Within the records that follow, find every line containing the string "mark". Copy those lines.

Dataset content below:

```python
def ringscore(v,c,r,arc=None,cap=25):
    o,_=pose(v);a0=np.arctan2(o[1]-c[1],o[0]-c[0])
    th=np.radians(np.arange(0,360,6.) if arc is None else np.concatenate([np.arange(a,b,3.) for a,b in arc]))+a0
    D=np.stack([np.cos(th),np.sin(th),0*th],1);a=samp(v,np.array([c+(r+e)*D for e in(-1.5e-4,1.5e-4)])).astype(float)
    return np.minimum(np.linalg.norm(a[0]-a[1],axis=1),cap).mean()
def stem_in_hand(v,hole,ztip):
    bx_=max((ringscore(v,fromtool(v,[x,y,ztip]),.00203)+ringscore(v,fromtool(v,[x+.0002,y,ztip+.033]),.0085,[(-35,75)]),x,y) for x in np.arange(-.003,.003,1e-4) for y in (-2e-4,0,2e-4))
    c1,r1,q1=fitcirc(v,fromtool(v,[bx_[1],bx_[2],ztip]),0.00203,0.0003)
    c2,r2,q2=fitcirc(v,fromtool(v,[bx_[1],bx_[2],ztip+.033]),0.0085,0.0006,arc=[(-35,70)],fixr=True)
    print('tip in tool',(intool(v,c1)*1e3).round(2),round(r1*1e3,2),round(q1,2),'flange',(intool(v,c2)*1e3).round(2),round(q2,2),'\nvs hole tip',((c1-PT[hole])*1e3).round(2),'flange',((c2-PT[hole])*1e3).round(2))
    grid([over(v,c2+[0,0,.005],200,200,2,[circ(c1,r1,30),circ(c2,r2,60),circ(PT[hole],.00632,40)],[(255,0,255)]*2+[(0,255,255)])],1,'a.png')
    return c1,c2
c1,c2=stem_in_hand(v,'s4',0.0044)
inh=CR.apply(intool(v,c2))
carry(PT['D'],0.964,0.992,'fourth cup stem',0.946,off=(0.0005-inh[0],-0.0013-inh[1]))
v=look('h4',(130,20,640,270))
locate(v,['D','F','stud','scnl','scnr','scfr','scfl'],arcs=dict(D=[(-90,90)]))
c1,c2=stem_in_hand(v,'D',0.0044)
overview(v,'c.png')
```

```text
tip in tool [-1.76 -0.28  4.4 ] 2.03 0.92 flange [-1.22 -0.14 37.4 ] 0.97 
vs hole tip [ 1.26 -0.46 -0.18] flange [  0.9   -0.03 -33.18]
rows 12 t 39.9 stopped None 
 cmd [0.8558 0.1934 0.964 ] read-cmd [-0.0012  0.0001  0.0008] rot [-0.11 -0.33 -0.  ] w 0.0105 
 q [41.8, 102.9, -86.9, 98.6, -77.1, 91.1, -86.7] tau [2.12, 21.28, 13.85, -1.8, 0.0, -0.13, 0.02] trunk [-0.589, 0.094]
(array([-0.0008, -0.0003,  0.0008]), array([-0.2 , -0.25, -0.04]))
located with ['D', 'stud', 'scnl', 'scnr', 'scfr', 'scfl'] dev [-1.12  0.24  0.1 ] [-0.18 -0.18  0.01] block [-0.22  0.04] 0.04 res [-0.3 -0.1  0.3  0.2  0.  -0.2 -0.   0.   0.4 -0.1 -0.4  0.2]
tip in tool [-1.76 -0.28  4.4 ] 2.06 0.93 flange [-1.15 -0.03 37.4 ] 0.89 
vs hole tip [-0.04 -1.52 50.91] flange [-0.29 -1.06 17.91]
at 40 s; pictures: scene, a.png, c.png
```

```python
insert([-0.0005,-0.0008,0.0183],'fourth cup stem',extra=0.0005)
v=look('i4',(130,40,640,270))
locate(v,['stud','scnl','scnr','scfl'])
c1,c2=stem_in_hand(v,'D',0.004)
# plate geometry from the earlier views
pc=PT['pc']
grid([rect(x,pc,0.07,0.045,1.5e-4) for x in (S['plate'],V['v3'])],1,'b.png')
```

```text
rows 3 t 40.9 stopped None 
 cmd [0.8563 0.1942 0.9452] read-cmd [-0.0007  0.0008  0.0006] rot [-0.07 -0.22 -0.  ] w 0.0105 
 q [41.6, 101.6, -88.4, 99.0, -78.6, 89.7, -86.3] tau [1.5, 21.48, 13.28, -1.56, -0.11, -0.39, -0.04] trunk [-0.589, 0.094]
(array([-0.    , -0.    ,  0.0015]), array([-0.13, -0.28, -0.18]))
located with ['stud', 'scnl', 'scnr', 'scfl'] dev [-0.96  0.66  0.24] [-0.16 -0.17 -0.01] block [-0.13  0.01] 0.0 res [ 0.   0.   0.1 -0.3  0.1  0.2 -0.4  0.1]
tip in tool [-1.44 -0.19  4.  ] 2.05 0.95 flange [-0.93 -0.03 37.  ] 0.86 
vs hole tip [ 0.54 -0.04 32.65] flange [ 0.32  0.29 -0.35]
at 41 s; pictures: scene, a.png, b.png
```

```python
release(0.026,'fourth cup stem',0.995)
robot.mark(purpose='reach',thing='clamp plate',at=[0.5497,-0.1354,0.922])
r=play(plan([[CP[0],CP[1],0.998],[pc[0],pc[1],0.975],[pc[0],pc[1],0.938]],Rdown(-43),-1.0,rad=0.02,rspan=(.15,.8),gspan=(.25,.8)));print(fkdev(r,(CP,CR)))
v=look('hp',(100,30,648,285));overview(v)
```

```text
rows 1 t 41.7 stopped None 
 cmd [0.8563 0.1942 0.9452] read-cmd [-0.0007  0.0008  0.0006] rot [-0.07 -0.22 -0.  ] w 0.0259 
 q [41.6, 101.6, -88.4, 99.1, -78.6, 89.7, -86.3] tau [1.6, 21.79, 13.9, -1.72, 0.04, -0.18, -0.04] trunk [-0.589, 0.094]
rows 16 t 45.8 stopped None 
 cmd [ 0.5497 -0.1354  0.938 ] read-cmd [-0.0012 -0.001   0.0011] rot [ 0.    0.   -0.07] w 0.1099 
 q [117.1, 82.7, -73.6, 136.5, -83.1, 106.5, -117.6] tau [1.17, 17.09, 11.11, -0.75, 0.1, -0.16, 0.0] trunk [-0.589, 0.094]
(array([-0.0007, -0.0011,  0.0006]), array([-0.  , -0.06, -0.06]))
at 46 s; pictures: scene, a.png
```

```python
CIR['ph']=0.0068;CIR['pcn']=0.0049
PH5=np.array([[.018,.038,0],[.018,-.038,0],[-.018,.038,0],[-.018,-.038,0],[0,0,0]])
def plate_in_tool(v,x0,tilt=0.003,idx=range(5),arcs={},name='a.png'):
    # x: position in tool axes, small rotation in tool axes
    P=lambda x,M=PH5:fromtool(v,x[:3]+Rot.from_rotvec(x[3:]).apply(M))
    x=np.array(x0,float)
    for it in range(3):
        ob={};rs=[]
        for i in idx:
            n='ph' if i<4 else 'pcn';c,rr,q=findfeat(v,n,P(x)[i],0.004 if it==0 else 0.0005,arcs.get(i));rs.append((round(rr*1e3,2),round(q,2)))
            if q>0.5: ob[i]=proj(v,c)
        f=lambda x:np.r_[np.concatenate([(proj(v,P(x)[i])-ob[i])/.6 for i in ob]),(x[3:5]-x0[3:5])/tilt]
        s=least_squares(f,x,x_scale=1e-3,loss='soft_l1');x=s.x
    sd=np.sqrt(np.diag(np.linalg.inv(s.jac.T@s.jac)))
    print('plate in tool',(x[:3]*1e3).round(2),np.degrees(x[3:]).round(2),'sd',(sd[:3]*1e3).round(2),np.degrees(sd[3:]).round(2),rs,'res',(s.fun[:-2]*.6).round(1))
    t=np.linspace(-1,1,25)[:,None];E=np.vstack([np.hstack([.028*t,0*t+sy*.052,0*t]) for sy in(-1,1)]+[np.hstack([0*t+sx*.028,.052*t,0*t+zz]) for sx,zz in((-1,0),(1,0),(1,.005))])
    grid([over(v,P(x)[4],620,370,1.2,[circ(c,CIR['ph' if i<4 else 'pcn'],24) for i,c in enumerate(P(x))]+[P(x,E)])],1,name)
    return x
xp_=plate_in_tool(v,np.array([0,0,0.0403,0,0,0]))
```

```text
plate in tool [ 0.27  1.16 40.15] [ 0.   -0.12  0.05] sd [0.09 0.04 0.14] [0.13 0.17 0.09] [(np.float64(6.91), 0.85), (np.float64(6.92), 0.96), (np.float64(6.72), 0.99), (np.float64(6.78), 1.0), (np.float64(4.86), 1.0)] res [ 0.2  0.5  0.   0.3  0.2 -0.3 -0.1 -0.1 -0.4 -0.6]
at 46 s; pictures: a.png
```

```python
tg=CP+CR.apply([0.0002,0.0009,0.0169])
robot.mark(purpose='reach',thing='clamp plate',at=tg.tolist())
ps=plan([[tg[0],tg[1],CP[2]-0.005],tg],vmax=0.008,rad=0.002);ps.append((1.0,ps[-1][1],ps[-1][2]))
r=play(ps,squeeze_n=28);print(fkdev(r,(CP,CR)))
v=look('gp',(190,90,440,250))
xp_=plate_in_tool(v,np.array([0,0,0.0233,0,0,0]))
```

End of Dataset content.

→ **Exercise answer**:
robot.mark(purpose='reach',thing='clamp plate',at=[0.5497,-0.1354,0.922])
robot.mark(purpose='reach',thing='clamp plate',at=tg.tolist())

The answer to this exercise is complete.